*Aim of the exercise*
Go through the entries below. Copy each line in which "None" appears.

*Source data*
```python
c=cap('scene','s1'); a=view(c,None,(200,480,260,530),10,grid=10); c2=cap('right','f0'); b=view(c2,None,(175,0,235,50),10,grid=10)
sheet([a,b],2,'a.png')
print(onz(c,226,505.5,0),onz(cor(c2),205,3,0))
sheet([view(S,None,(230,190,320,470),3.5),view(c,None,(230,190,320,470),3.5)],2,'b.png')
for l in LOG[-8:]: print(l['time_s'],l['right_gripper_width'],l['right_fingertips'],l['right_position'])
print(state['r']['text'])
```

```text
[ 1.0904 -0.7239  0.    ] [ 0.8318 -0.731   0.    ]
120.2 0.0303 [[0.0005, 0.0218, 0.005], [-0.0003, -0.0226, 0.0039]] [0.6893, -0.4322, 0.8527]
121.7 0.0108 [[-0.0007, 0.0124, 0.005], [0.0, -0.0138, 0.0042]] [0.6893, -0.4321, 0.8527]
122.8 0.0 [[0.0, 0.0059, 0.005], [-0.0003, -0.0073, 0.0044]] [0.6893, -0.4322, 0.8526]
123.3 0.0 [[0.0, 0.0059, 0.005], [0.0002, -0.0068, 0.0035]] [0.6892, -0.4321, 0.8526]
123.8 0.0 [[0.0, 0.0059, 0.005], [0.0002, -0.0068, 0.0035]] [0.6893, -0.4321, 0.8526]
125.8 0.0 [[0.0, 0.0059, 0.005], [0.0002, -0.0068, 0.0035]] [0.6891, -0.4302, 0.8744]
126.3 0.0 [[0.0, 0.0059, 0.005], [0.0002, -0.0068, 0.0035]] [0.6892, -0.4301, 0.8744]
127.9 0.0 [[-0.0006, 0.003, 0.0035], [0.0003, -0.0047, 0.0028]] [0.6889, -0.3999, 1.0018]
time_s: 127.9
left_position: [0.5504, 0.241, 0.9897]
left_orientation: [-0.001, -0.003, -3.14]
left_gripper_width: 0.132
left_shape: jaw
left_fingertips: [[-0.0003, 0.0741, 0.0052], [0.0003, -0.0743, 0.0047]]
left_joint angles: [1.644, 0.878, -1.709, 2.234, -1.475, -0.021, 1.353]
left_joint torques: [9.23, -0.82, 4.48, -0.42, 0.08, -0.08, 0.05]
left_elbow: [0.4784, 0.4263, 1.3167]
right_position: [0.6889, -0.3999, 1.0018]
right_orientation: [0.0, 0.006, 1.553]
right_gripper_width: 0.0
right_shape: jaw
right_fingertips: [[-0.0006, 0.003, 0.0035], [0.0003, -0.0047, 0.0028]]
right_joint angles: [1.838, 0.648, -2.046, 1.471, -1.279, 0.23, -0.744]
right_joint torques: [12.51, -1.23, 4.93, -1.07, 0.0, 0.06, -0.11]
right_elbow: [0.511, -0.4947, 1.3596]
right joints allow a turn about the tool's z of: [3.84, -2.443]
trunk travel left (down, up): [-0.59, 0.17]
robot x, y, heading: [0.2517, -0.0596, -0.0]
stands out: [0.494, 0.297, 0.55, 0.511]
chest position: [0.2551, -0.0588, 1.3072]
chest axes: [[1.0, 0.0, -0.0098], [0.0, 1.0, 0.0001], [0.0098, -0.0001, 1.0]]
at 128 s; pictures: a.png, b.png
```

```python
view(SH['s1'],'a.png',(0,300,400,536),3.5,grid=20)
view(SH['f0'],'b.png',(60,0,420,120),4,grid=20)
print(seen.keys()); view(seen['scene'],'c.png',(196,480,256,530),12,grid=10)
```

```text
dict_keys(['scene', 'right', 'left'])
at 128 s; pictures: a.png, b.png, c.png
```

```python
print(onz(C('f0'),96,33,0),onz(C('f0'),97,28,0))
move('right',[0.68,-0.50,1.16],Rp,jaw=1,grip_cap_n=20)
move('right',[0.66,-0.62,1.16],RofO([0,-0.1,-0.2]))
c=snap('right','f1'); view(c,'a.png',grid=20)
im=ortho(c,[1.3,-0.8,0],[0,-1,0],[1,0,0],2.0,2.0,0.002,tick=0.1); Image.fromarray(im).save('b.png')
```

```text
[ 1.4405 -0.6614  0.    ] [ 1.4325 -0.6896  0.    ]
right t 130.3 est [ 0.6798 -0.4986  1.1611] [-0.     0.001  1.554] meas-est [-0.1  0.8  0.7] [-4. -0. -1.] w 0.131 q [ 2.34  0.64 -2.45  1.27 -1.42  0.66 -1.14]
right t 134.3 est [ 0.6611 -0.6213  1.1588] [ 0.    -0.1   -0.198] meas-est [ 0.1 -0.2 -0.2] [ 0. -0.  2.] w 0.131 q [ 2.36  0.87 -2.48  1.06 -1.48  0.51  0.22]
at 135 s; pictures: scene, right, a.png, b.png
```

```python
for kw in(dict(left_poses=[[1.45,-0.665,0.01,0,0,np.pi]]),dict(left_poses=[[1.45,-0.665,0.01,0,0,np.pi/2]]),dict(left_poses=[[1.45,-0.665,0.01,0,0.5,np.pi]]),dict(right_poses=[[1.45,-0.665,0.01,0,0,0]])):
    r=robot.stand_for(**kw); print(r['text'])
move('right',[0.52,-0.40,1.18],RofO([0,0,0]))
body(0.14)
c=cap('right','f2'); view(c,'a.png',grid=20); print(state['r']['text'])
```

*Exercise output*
c=cap('scene','s1'); a=view(c,None,(200,480,260,530),10,grid=10); c2=cap('right','f0'); b=view(c2,None,(175,0,235,50),10,grid=10)
sheet([view(S,None,(230,190,320,470),3.5),view(c,None,(230,190,320,470),3.5)],2,'b.png')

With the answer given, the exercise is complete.